Hi everyone,
I have a coupled heat equation here It works for some mesh, as in
# Mesh - time
T = 15 # final time
num_steps = 50 # number of time steps
dt = T/num_steps # time step size
# Mesh - space ---- 1D -> 2D
n_x = 200 # number of pts
n_y = 200 # number of pts
it runs and produces a result.
However when I change the above parameters as
# Mesh - time
T = 150 # final time
num_steps = 500 # number of time steps
dt = T/num_steps # time step size
# Mesh - space ---- 1D -> 2D
n_x = 20 # number of pts
n_y = 20 # number of pts
It gives the following error:
Traceback (most recent call last):
File "trwd2S.py", line 89, in <module>
solve(F == 0, u, BCs)
File "/usr/local/lib/python3.6/dist-packages/dolfin/fem/solving.py", line 220, in solve
_solve_varproblem(*args, **kwargs)
File "/usr/local/lib/python3.6/dist-packages/dolfin/fem/solving.py", line 266, in _solve_varproblem
solver.solve()
RuntimeError:
*** -------------------------------------------------------------------------
*** DOLFIN encountered an error. If you are not able to resolve this issue
*** using the information listed below, you can ask for help at
***
*** fenics-support@googlegroups.com
***
*** Remember to include the error message listed below and, if possible,
*** include a *minimal* running example to reproduce the error.
***
*** -------------------------------------------------------------------------
*** Error: Unable to solve nonlinear system with NewtonSolver.

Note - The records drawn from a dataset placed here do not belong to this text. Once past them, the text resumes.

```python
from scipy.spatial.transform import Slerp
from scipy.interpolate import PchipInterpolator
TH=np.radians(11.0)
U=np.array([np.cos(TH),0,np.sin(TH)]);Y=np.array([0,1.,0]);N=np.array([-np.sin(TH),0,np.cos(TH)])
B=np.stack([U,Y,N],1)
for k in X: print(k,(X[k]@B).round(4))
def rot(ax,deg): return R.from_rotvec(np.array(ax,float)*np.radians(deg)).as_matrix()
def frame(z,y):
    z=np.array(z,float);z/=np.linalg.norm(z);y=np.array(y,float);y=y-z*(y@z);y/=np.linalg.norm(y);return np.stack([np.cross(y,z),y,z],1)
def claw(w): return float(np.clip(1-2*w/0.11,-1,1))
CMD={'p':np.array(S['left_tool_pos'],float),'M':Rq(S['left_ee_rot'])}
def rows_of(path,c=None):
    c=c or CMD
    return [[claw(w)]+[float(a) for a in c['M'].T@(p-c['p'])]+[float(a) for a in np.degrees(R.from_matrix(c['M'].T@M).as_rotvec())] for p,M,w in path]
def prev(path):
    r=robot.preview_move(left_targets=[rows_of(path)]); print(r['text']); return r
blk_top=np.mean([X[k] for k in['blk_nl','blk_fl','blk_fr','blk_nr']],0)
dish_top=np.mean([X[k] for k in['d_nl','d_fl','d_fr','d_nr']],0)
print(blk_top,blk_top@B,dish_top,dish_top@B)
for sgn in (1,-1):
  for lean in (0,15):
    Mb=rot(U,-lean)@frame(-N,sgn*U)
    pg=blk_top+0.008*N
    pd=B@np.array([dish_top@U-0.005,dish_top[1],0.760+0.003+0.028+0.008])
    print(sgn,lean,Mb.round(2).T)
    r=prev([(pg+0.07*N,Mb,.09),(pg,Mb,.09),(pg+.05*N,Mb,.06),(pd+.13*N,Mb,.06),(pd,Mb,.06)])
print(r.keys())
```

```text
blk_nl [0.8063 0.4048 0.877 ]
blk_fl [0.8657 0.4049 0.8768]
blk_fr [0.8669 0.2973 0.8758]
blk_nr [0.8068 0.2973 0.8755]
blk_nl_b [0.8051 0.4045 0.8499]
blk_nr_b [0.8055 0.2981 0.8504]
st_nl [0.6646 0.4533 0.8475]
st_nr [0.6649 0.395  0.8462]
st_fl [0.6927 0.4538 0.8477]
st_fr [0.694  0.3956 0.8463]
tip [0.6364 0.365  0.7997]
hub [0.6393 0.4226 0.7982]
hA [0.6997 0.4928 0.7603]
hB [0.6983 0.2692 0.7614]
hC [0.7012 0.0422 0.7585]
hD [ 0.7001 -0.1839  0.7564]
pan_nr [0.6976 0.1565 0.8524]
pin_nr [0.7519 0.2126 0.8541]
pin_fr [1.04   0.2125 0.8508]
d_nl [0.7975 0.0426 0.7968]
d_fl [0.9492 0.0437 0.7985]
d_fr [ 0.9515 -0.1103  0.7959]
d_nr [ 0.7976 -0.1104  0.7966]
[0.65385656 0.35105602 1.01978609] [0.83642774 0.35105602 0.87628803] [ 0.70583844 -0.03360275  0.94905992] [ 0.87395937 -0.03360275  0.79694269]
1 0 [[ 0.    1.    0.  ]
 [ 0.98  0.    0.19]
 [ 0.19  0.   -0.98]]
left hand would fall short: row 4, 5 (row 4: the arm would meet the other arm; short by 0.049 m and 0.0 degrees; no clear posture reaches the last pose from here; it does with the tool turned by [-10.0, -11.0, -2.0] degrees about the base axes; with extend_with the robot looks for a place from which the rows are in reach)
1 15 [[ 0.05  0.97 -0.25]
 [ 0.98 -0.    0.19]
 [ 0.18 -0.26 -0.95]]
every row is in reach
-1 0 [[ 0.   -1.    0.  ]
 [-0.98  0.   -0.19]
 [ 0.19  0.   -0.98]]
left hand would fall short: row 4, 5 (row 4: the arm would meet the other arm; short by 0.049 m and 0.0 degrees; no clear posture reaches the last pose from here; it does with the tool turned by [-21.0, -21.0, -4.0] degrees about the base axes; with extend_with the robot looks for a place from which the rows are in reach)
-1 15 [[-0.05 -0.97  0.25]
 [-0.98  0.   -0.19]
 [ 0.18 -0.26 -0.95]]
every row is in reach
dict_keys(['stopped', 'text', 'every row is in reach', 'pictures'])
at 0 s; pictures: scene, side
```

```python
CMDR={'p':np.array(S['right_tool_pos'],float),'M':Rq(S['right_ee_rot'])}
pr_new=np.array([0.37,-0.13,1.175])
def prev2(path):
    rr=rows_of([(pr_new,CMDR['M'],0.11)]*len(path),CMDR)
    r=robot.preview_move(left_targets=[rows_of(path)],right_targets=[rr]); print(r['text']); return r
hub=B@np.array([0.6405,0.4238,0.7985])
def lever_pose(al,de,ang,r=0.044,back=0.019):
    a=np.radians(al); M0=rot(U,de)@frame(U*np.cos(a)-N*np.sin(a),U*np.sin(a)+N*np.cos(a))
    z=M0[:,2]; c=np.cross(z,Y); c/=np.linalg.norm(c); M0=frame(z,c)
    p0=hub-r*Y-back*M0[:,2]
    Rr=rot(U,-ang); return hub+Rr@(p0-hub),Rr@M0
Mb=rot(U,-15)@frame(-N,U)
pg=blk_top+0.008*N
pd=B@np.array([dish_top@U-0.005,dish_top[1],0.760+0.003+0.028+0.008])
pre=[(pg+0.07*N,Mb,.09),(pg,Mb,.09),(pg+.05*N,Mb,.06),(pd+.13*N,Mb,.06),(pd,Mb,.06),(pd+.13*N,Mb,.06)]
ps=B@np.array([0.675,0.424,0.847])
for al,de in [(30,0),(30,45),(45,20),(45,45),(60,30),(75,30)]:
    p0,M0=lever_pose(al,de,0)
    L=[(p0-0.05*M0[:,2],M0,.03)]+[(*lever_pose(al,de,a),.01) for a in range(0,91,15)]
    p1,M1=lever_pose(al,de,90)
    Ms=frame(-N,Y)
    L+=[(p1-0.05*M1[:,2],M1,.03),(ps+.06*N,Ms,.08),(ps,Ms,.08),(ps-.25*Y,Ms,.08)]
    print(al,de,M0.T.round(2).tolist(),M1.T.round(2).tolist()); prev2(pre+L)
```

*** Reason: Newton solver did not converge because maximum number of iterations reached.
*** Where: This error was encountered inside NewtonSolver.cpp.
*** Process: 0
***
*** DOLFIN version: 2019.1.0
*** Git changeset: 74d7efe1e84d65e9433fd96c50f1d278fa3e3f3f
*** -------------------------------------------------------------------------
# nonlinear 2 pde system
# Packages
from dolfin import *
from mshr import *
import numpy as np
# Mesh - time
T = 150 # final time
num_steps = 500 # number of time steps
dt = T/num_steps # time step size
# Mesh - space ---- 1D -> 2D
n_x = 20 # number of pts
n_y = 20 # number of pts
x_min = -50.0 # min position in x
x_max = +50.0 # max position in x
y_min = -50.0 # min position in y
y_max = +50.0 # max position in y
mesh = RectangleMesh(Point(-50, -50), Point(+50, +50), n_x, n_y, "right")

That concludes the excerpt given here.